Fire Temples.

Near the town of Istakr, and opposite the tombs of Naksh-i-Rustam, stands a small tower-like building, represented in Woodcut No. [100]. The lower part is solid; the upper contains a small square apartment, roofed by two great flat slabs of stone. Access to this chamber is obtained by a doorway situated at some distance from the ground.

Both the traditions of the place and the knowledge we have of their religious practices point to this as one of the fire temples of the ancient Persians. Its roof is internally still black, probably with the smoke of ancient fires, and though simple and insignificant as an architectural monument, it is interesting as the only form of a temple apart from regal state which the ancient Persians possessed.
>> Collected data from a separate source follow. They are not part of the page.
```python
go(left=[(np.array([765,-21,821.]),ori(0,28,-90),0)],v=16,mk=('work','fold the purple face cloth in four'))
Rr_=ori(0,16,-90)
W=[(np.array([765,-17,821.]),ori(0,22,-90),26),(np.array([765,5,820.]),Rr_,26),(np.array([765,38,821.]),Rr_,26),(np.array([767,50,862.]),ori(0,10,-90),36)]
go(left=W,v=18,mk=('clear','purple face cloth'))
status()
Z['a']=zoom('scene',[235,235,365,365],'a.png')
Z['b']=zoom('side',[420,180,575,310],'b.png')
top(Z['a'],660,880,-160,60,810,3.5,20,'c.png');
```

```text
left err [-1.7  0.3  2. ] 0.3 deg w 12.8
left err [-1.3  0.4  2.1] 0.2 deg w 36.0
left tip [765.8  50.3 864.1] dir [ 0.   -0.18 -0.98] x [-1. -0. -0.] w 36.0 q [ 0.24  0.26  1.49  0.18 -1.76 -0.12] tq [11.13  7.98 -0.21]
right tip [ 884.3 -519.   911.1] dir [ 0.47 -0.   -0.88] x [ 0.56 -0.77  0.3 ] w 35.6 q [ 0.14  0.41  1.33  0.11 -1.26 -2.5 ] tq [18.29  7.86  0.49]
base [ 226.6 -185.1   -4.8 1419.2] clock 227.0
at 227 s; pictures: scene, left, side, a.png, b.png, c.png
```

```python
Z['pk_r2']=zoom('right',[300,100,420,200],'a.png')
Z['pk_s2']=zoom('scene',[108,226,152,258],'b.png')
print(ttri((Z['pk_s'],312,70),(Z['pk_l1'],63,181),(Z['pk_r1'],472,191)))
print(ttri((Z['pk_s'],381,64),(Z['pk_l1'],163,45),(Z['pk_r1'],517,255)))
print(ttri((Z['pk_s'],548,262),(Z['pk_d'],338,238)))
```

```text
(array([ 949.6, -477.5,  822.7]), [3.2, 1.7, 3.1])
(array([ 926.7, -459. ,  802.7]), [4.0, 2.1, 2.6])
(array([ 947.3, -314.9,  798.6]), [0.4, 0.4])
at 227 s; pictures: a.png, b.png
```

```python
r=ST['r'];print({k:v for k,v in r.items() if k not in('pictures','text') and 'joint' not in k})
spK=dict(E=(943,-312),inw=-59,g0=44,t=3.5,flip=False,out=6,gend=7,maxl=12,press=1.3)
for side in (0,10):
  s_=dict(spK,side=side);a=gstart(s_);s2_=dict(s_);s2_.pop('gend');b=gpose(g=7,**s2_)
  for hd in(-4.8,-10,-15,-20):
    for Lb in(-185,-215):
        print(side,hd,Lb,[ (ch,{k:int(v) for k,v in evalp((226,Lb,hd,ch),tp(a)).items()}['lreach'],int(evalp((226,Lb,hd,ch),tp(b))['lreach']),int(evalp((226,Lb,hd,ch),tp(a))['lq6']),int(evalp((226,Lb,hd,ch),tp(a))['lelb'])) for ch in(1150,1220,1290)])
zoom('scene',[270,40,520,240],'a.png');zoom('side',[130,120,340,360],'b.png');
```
100. Khabah at Istakr. No scale.

Another, almost identical in form, is found at Pasargadæ,[[97]] and a third exists (according to Stolze) near Maubandajan, at the foot of the Kuh Pir-i-mard, eleven miles to east of Fasa. Perrot suggests it may have been the tomb of Hytaspes, father of Darius. The celebrated Kaabah at Mecca, to which all the Moslem world now bow in prayer, is probably a fourth, while the temple represented in Woodcut No. [81], from Lord Aberdeen’s Black Stone, may be a representation of such a structure as these, with its curtains and paraphernalia complete. It is too evident, however, that the Persians were not a temple-building people,[[98]] and the examples that have come down to our time are too few and too insignificant on which to found any theory.